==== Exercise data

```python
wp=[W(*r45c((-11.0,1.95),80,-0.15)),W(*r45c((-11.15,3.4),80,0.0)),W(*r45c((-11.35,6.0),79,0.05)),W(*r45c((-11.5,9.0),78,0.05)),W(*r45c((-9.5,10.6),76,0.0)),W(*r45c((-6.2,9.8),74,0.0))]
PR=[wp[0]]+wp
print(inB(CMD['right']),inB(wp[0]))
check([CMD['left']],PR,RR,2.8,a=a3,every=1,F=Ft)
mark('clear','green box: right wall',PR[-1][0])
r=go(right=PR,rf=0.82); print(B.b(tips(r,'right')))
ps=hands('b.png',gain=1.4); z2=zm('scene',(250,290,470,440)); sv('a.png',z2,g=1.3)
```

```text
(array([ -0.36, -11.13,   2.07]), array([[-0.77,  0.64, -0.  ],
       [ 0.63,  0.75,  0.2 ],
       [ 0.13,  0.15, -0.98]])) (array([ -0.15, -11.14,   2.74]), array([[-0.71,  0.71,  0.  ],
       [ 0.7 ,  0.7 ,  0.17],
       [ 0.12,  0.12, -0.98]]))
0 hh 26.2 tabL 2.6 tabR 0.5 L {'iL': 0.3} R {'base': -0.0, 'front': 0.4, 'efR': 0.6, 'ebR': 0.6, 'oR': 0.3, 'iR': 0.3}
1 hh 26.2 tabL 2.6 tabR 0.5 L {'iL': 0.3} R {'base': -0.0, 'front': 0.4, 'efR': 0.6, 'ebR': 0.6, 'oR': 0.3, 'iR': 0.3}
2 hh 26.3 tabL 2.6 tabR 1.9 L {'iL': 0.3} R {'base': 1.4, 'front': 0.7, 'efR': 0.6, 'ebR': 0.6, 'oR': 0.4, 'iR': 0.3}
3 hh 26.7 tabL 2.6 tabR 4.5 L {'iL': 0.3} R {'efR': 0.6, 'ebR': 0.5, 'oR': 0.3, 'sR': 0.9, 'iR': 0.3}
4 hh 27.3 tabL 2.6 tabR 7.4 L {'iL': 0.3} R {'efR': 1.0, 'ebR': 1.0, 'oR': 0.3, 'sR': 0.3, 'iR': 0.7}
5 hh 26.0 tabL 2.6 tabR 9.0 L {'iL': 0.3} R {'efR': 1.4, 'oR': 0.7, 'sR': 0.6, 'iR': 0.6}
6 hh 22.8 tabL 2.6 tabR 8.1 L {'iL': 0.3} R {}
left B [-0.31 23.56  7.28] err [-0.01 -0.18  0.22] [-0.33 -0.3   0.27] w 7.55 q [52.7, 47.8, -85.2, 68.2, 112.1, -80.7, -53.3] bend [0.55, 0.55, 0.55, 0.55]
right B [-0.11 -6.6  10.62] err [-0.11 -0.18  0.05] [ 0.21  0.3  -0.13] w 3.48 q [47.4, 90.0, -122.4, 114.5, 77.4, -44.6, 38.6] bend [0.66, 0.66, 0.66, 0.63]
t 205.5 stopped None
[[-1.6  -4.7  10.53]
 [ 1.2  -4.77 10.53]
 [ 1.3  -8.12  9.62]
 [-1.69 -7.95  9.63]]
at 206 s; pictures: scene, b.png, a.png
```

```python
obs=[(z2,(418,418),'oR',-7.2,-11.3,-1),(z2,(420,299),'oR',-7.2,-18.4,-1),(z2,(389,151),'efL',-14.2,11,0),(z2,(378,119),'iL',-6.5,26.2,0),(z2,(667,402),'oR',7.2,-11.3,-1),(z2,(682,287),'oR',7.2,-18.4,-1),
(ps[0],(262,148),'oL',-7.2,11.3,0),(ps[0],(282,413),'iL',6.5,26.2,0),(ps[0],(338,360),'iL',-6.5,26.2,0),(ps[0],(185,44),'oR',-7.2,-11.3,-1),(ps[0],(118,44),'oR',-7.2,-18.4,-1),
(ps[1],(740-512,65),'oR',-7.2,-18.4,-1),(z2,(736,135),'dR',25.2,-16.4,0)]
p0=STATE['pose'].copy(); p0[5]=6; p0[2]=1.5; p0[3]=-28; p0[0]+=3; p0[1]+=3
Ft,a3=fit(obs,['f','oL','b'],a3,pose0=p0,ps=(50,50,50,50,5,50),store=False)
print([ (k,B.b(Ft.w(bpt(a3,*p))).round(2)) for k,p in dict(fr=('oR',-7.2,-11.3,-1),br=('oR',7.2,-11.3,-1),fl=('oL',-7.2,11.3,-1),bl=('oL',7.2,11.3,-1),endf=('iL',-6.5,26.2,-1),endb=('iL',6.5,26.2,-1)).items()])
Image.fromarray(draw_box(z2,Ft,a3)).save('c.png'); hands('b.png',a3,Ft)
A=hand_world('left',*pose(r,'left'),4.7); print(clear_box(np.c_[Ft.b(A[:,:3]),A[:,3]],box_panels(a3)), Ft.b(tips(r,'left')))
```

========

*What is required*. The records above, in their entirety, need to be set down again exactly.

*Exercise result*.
```python
wp=[W(*r45c((-11.0,1.95),80,-0.15)),W(*r45c((-11.15,3.4),80,0.0)),W(*r45c((-11.35,6.0),79,0.05)),W(*r45c((-11.5,9.0),78,0.05)),W(*r45c((-9.5,10.6),76,0.0)),W(*r45c((-6.2,9.8),74,0.0))]
PR=[wp[0]]+wp
print(inB(CMD['right']),inB(wp[0]))
check([CMD['left']],PR,RR,2.8,a=a3,every=1,F=Ft)
mark('clear','green box: right wall',PR[-1][0])
r=go(right=PR,rf=0.82); print(B.b(tips(r,'right')))
ps=hands('b.png',gain=1.4); z2=zm('scene',(250,290,470,440)); sv('a.png',z2,g=1.3)
```

```text
(array([ -0.36, -11.13,   2.07]), array([[-0.77,  0.64, -0.  ],
       [ 0.63,  0.75,  0.2 ],
       [ 0.13,  0.15, -0.98]])) (array([ -0.15, -11.14,   2.74]), array([[-0.71,  0.71,  0.  ],
       [ 0.7 ,  0.7 ,  0.17],
       [ 0.12,  0.12, -0.98]]))
0 hh 26.2 tabL 2.6 tabR 0.5 L {'iL': 0.3} R {'base': -0.0, 'front': 0.4, 'efR': 0.6, 'ebR': 0.6, 'oR': 0.3, 'iR': 0.3}
1 hh 26.2 tabL 2.6 tabR 0.5 L {'iL': 0.3} R {'base': -0.0, 'front': 0.4, 'efR': 0.6, 'ebR': 0.6, 'oR': 0.3, 'iR': 0.3}
2 hh 26.3 tabL 2.6 tabR 1.9 L {'iL': 0.3} R {'base': 1.4, 'front': 0.7, 'efR': 0.6, 'ebR': 0.6, 'oR': 0.4, 'iR': 0.3}
3 hh 26.7 tabL 2.6 tabR 4.5 L {'iL': 0.3} R {'efR': 0.6, 'ebR': 0.5, 'oR': 0.3, 'sR': 0.9, 'iR': 0.3}
4 hh 27.3 tabL 2.6 tabR 7.4 L {'iL': 0.3} R {'efR': 1.0, 'ebR': 1.0, 'oR': 0.3, 'sR': 0.3, 'iR': 0.7}
5 hh 26.0 tabL 2.6 tabR 9.0 L {'iL': 0.3} R {'efR': 1.4, 'oR': 0.7, 'sR': 0.6, 'iR': 0.6}
6 hh 22.8 tabL 2.6 tabR 8.1 L {'iL': 0.3} R {}
left B [-0.31 23.56  7.28] err [-0.01 -0.18  0.22] [-0.33 -0.3   0.27] w 7.55 q [52.7, 47.8, -85.2, 68.2, 112.1, -80.7, -53.3] bend [0.55, 0.55, 0.55, 0.55]
right B [-0.11 -6.6  10.62] err [-0.11 -0.18  0.05] [ 0.21  0.3  -0.13] w 3.48 q [47.4, 90.0, -122.4, 114.5, 77.4, -44.6, 38.6] bend [0.66, 0.66, 0.66, 0.63]
t 205.5 stopped None
[[-1.6  -4.7  10.53]
 [ 1.2  -4.77 10.53]
 [ 1.3  -8.12  9.62]
 [-1.69 -7.95  9.63]]
at 206 s; pictures: scene, b.png, a.png
```

```python
obs=[(z2,(418,418),'oR',-7.2,-11.3,-1),(z2,(420,299),'oR',-7.2,-18.4,-1),(z2,(389,151),'efL',-14.2,11,0),(z2,(378,119),'iL',-6.5,26.2,0),(z2,(667,402),'oR',7.2,-11.3,-1),(z2,(682,287),'oR',7.2,-18.4,-1),
(ps[0],(262,148),'oL',-7.2,11.3,0),(ps[0],(282,413),'iL',6.5,26.2,0),(ps[0],(338,360),'iL',-6.5,26.2,0),(ps[0],(185,44),'oR',-7.2,-11.3,-1),(ps[0],(118,44),'oR',-7.2,-18.4,-1),
(ps[1],(740-512,65),'oR',-7.2,-18.4,-1),(z2,(736,135),'dR',25.2,-16.4,0)]
p0=STATE['pose'].copy(); p0[5]=6; p0[2]=1.5; p0[3]=-28; p0[0]+=3; p0[1]+=3
Ft,a3=fit(obs,['f','oL','b'],a3,pose0=p0,ps=(50,50,50,50,5,50),store=False)
print([ (k,B.b(Ft.w(bpt(a3,*p))).round(2)) for k,p in dict(fr=('oR',-7.2,-11.3,-1),br=('oR',7.2,-11.3,-1),fl=('oL',-7.2,11.3,-1),bl=('oL',7.2,11.3,-1),endf=('iL',-6.5,26.2,-1),endb=('iL',6.5,26.2,-1)).items()])
Image.fromarray(draw_box(z2,Ft,a3)).save('c.png'); hands('b.png',a3,Ft)
A=hand_world('left',*pose(r,'left'),4.7); print(clear_box(np.c_[Ft.b(A[:,:3]),A[:,3]],box_panels(a3)), Ft.b(tips(r,'left')))
```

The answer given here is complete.